Femmes solidaires est un mouvement féministe d’éducation populaire implantée dans 190 territoires, villes, quartiers et zones rurales traversés par des réalités diverses. Nous avons lancé une campagne il y a quelques jours intitulée #GénérationNonSexiste pour aller à la rencontre des festivaliers et participant.e.s aux fêtes de villes et de villages. A cet effet, nous souhaitons donner sans ambigüité notre position quant à la venue du rappeur Niska à la fête d’Ivry (94) le samedi 16 juin, suite aux différentes déclarations et prises de parole des derniers jours et notamment des déclarations de la municipalité.
Nous souhaitons tout d’abord remettre au centre du débat les propos sexistes et violents des chansons du chanteur Niska qui semblent aujourd’hui passer au second plan. On nous dit qu’il plait à la jeunesse et que ce seul fait justifie qu’on le programme. Un grand service public de la culture doit avoir d’autres ambitions. Rappelons ces paroles que nous rejetons :
« Elle a mal aux reins quand je la démonte
Quand je la monte en l’air... » (…)
« C’est moi qui fait l’oseille,
Pétasse, fais le ménage. Ramasse ! »
« Ma femme c’est ma princesse, ma Naomi
Campbell. Y’a pas d’égalité, on frappe à la pelle »
ou encore…
« Il y a tous les vautours en bas de la tour Et dans l’escalier c’est chacun son tour Copine rentre dans le bloc On te fera du X et non pas l’amour », « Les filles égarées se prennent pour Madonna Faut les enfermer à coup de cadenas »
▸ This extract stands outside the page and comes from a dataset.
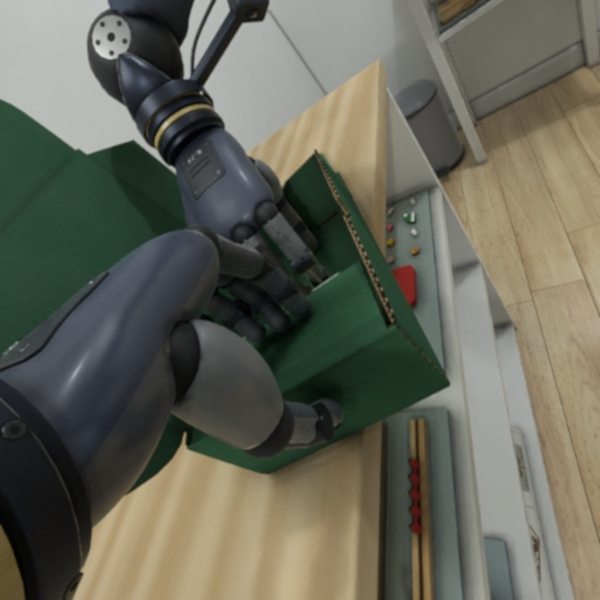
Les actions de notre association pour déconstruire les rapports de domination sexistes incluent aussi bien un accompagnement de femmes victimes de violences que des actions de prévention auprès des adolescent.e.s et des adultes. Partout, et auprès de tous et toutes, nous maintenons la même exigence de respect des droits des femmes. Nous ne nous taisons pas plus en banlieue que dans les quartiers d’affaires ou les bars branchés. Le sexisme persiste dans tous les domaines de la société, et nous le combattrons partout. Sans complaisance pour qui que ce soit.
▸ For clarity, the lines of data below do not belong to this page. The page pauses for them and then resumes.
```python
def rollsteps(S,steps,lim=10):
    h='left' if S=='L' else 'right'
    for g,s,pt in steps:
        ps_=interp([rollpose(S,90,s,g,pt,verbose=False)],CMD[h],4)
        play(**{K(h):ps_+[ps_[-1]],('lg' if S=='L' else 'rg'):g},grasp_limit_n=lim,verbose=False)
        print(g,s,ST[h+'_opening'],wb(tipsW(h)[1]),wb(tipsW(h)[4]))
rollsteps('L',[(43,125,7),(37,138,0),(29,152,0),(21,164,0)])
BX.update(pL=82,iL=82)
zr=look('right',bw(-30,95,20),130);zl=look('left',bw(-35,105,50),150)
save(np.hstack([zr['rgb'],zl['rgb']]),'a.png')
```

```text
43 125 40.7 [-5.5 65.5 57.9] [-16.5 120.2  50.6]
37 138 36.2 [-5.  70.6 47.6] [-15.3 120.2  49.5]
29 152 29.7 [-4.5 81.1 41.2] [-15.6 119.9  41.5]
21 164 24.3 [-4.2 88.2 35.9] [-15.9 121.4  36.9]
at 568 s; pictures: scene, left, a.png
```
Nous avons manifesté notre opposition aux concerts de Bertrand Cantat et à une rétrospective concernant Woody Allen à Paris et avons attaqué en justice Orelsan… À chaque fois que les auteurs de violences sexistes, y compris verbales, sont programmés, on banalise davantage les violences faites aux femmes. Et nos militantes retournent dans les classes expliquer que non, une femme victime d’un viol ne l’a pas « cherché ». Les violences faites aux femmes ne sont pas des faits divers, ils s’inscrivent dans un continuum qui commence par accepter les propos sexistes et finit par légitimer les pires crimes.
La création urbaine, dans toutes ses composantes, n’a pas plus de légitimité à être sexiste que toute autre expression artistique. Il nous a été opposé dans la presse que « la création française » regorge d’exemples de cette nature, c’est oublier un peu vite que la banlieue n’est pas moins française que le reste des territoires de notre pays. Les lois de la République s’y appliquent et la liberté d’expression en droit français est restreinte en matière de propos racistes mais aussi sexistes. Faudrait-il fermer les yeux, et murmurer avec condescendance que la violence est inévitable lorsque l’on est en « banlieue » ?
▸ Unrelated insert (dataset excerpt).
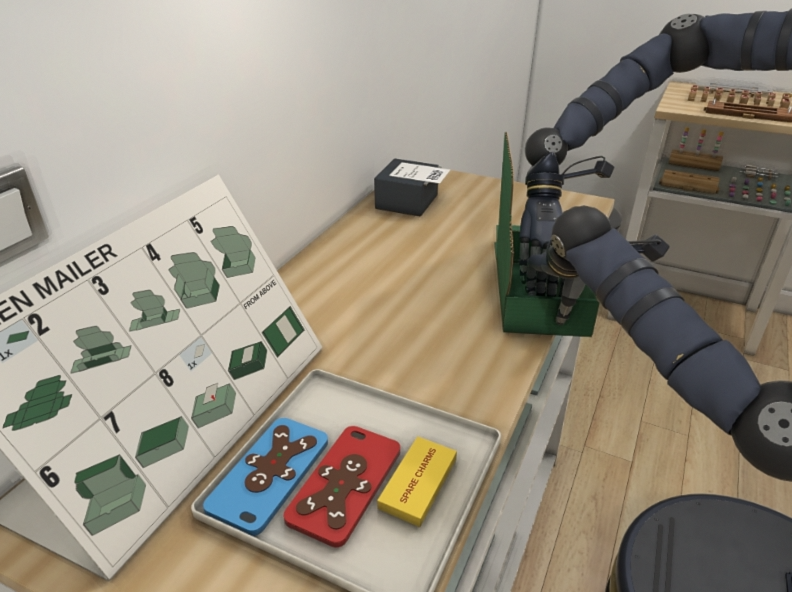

Nos militantes, nos associations sont implantées dans de nombreux quartiers sensibles où nous travaillons à la déconstruction de ce discours préjudiciable aux femmes et aux jeunes filles qui y vivent. Ce n’est pas pour nous y conformer aujourd’hui.
Il est vrai que la variété n’est pas plus irréprochable que le rap et que beaucoup de chansons sont à dénoncer dans les décennies passées. Mais voulons-nous vivre en nous référant à des titres d’il y a trente ans ou en espérant des normes sociétales plus émancipatrices pour l’avenir ? Les chansons de Niska sont contemporaines et elles sont chantées en ce moment. Nous les regardons avec les yeux du présent.
Nous n’appelons pas à la déprogrammation du concert Niska à Ivry-sur-seine, mais proposons juste une réflexion universaliste sur les droits des femmes.
Enfin, il est préoccupant de marquer notre désaccord contre ces violences comme un risque d’encouragement à troubler l’ordre public. On a, de tout temps, tenté de faire pression sur les femmes qui résistent au patriarcat en les accusant de bouleverser dangereusement l’ordre établi. Mais nous continuerons pour notre part, à nous opposer pacifiquement à toutes les manifestations de la culture du viol et des violences.
#NiNiskaNiCantat, nous voulons des #GénérationsNonSexistes.